Por seu lado, Luís Newton, Presidente da Junta de Freguesia da Estrela, não estranha que seja esta a realidade porque também não lhe chegou qualquer informação relativa a este assunto.
«Apesar da ausência de feedback, isto caía muito dentro daquilo que dissemos que ia acontecer. Estamos preocupados com os moradores de toda a encosta. Solicitámos documentos ao Metropolitano sobre a segurança dos edifícios e não recebemos nada», denuncia, frisando que «as fundações dos edifícios não assentam na rocha» e, devido a esse problema, a JF terá contactado com a colaboração de engenheiros que esclareceu as suas dúvidas. «Colocámos essa questão e não obtivemos qualquer resposta por parte do Metropolitano».
«O Metropolitano fez um conjunto de vistorias dentro do corredor de circulação do túnel e identificou rachas existentes. Devia ter alertado a população daquela zona e pedido que o contactassem se surgissem mais rachas», conta Luís Newton, comentando que, atualmente, a JF da Estrela está em contacto com a entidade pública empresarial por causa da expansão da Linha Vermelha.
«Eles não nos disseram nada e, honestamente, nós também não temos mais novidades para lhes dar porque os moradores estão a recorrer à comunicação social, em primeiro lugar, para tentarem obter uma resposta mais rápido e não a nós», constata Newton, considerando, ainda assim, que «o Metropolitano devia explicar às pessoas aquilo que se passa.

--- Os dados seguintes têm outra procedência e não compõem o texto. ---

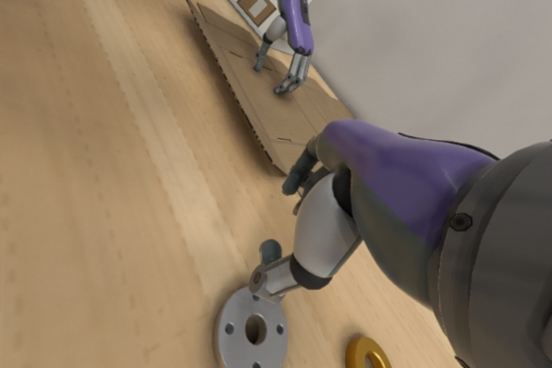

Sentem as casas, que não são propriamente resistentes e não têm uma estrutura pensada no âmbito do cimento e do betão armado a tremer. É normal que fiquem assustadas».
«Vivem numa incerteza muito grande e imaginam os piores cenários. Se não há problema nenhum, se não há ciência nenhuma nisto e é tudo muito simples, eles que esclareçam as pessoas», justifica o também Presidente da bancada do PSD na Assembleia Municipal, compreendendo que os idosos são aqueles que «entram em pânico mais facilmente porque pensam que, se acontecer alguma coisa, não têm mobilidade e não podem mexer-se com tanta facilidade».
«A verdade é que ninguém os tranquiliza. Não há cuidado com as pessoas. O Metropolitano podia ter enviado a informação para nós, avaliávamos e depois tentávamos mediar esta situação», diz, apelando aos habitantes da Estrela para que confiem na sua Junta de Freguesia, a informem das questões que os incomodam e permitam que a mesma faça a verificação dos problemas para encontrar uma solução.
«As pessoas, nestas zonas, vivem com receio daquilo que o dia seguinte lhes reserva. Sempre que os cidadãos tiverem alguma questão, podem e devem dirigir-se à JF. Temos estado muito ativos nesta matéria», conclui.